The principle data file Fungus_comb_stable_isotopes_and_canopy_cover.csv was used as the mixture dataset for the MixSIAR analysis. Additionally, the file includes the data needed to produce map illustration in Figure 2 and the regression models comparing fungus comb C:N stoichiometry and the canopy coverage or comb δ¹³C. Units of the stable isotope values (δ¹³C and δ¹⁵N) and fungus comb C and N contents (C_cont, N_cont) are per mille (‰) and percentages (%), respectively. Geographic coordinates (x_coord, y_coord) are in WGS84 coordinate system. Nine different canopy cover estimates are percentages, e.g., column “cov100_over1” means coverage (%) of over 1 meter height vegetation at 100 meters distance (circular buffer) from the mound centrum.

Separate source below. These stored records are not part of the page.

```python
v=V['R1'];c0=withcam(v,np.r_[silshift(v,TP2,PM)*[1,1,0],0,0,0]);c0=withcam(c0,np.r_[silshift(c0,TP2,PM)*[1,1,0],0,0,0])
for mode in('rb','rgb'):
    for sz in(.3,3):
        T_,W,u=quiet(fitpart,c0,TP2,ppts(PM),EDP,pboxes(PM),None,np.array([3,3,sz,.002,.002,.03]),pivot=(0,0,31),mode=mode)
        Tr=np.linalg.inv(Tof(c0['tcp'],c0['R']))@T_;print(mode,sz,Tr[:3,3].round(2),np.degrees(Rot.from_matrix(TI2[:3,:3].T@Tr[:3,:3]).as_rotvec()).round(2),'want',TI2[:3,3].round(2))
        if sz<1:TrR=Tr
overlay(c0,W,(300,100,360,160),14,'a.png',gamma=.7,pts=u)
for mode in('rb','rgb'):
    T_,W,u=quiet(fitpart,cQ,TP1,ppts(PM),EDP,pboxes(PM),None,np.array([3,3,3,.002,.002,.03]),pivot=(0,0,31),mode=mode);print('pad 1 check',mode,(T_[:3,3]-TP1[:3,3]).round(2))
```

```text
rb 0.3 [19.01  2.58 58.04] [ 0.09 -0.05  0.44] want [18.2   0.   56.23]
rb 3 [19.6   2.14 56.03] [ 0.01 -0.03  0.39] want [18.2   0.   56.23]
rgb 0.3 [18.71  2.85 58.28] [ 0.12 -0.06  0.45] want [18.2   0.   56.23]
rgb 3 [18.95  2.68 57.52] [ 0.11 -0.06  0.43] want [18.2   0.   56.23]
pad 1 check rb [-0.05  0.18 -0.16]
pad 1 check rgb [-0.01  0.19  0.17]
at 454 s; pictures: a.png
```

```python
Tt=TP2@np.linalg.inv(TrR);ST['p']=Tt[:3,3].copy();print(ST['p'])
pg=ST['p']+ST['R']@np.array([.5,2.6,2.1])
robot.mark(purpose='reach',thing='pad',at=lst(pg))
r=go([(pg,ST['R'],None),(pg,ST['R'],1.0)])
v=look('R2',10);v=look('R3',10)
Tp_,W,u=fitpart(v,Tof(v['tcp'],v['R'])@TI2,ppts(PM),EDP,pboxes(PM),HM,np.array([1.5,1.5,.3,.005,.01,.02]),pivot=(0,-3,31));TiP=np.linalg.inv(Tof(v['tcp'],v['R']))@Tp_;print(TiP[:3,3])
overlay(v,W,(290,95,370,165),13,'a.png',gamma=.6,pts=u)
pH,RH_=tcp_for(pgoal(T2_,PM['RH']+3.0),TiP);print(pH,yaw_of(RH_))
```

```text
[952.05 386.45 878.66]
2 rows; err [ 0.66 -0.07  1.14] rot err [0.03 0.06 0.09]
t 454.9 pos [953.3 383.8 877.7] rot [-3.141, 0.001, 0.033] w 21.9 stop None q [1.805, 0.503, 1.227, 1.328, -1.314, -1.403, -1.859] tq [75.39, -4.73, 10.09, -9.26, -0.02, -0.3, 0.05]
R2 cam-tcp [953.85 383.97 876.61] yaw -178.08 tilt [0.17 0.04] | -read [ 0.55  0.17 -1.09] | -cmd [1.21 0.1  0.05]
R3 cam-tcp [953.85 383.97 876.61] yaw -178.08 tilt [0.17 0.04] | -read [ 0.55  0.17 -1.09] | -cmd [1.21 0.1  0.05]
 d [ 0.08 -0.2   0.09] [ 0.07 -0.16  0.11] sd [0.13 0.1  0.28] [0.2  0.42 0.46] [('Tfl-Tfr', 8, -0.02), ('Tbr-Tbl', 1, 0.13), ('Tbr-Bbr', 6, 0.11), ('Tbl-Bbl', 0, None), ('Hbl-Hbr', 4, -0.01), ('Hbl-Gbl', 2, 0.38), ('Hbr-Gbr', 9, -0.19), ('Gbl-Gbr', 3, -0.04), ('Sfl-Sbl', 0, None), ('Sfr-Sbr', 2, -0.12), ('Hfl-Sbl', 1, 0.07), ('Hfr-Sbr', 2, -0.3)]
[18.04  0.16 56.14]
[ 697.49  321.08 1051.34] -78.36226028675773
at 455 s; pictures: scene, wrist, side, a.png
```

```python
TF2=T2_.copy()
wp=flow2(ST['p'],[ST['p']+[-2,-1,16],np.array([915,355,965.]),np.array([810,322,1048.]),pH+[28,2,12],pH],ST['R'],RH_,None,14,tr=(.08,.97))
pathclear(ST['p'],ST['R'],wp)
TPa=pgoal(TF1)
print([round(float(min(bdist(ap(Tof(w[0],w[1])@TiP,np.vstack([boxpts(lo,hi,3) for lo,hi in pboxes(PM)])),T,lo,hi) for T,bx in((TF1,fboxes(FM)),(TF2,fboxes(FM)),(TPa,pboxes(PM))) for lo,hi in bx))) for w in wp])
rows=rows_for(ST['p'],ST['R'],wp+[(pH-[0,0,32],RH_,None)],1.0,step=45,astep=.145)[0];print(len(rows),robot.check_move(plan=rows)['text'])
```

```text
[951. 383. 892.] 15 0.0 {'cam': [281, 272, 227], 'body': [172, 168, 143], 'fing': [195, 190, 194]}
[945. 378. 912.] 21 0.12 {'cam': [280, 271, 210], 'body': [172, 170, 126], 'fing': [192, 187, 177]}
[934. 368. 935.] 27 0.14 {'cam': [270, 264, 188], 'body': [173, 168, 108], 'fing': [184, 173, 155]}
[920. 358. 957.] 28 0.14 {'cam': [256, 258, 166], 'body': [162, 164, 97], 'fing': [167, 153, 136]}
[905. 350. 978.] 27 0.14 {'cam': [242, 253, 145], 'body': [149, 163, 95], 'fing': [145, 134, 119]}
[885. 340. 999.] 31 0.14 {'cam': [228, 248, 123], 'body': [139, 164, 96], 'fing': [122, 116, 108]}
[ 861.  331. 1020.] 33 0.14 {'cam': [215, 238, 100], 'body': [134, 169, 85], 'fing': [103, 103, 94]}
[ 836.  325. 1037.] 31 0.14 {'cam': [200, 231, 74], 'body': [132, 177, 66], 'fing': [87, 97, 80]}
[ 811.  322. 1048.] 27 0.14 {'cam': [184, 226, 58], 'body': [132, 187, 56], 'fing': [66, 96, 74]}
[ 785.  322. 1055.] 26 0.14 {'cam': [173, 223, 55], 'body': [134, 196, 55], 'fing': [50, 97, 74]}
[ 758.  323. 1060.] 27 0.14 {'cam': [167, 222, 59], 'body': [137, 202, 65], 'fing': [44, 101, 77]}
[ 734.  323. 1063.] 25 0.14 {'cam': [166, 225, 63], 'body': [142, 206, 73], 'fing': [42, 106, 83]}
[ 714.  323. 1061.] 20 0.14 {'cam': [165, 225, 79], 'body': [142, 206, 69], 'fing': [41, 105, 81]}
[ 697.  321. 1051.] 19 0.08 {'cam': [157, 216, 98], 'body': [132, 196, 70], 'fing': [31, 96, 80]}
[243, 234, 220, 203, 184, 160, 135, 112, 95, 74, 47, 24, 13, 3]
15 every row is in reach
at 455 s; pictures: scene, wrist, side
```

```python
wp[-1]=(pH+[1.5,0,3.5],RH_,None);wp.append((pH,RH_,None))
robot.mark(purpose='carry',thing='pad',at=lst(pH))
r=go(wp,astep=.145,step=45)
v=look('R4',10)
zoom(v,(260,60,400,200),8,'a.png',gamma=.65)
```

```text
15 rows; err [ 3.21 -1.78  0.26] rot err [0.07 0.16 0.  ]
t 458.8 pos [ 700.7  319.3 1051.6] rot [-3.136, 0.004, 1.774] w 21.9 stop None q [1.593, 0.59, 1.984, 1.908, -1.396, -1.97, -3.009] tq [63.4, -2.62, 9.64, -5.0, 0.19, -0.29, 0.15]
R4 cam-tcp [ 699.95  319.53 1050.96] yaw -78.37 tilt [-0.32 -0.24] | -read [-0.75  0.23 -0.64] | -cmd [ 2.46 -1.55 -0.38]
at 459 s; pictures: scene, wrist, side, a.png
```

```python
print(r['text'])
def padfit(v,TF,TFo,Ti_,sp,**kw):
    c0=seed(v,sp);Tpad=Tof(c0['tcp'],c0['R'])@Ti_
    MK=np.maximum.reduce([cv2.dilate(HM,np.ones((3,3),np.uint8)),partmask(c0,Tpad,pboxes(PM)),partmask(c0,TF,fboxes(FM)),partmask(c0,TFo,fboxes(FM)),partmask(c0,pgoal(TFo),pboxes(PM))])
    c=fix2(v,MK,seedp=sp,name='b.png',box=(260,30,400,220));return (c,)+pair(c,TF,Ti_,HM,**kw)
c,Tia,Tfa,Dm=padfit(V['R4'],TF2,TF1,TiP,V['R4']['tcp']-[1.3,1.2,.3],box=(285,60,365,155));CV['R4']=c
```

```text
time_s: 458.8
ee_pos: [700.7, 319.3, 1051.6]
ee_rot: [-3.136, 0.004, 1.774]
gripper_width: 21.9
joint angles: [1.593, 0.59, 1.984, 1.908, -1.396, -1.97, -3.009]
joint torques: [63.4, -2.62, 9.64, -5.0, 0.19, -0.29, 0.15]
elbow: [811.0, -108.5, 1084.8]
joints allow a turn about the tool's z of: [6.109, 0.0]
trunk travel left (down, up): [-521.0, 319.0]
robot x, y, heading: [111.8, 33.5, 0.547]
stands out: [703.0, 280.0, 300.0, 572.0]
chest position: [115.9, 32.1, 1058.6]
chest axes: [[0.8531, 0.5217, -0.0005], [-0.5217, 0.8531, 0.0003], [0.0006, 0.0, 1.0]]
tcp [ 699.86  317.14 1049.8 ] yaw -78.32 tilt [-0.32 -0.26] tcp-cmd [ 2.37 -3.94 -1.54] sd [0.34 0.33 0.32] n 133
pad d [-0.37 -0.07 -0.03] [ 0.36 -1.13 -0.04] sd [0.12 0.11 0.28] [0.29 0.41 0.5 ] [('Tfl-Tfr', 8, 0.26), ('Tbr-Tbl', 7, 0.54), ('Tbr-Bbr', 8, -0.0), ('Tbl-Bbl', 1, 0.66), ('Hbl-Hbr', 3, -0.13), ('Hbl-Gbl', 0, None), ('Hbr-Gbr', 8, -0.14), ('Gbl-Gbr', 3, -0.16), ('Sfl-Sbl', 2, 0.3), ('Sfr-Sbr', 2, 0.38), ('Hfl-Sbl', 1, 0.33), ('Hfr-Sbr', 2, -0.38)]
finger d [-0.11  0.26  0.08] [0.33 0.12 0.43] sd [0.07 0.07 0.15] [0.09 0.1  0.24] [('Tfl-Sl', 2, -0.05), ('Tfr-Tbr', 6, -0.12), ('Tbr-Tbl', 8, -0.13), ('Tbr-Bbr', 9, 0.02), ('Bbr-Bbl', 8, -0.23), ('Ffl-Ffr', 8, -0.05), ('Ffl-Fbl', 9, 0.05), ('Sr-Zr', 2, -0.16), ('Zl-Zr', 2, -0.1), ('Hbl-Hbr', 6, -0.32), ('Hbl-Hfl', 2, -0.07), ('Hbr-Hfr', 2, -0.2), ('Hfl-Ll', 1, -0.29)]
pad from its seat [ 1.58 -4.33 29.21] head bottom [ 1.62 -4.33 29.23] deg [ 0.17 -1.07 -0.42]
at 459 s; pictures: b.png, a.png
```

For the MixSIAR analysis, source and discrimination tables are given in two separate files named Source_table_C3C4.csv and Discrimination_table_C3C4.csv, respectively. For SIBER analysis, three different subsets (SIBER_site.csv, SIBER_termite.csv, SIBER_fungi.csv) have been extracted from the principle data file, where the compared groups (study site, termite species, Termitomyces species) are coded with the following numbers: Sanctuary = 1, Mwashoti = 2, Maktau = 3, Mbula=  4, M. subhyalinus = 1, M. michaelseni = 2, Termitomyces A = 1, Termitomyces C = 2. Observations from mounds where Termitomyces species could not be identified or groups had less than three individuals (colonies from study sites Latika and Mwashuma, or cultivating Termitomyces B) are omitted from the SIBER datasets. The fungus comb δ¹³C and δ¹⁵N are coded “iso1” and “iso2”, respectively.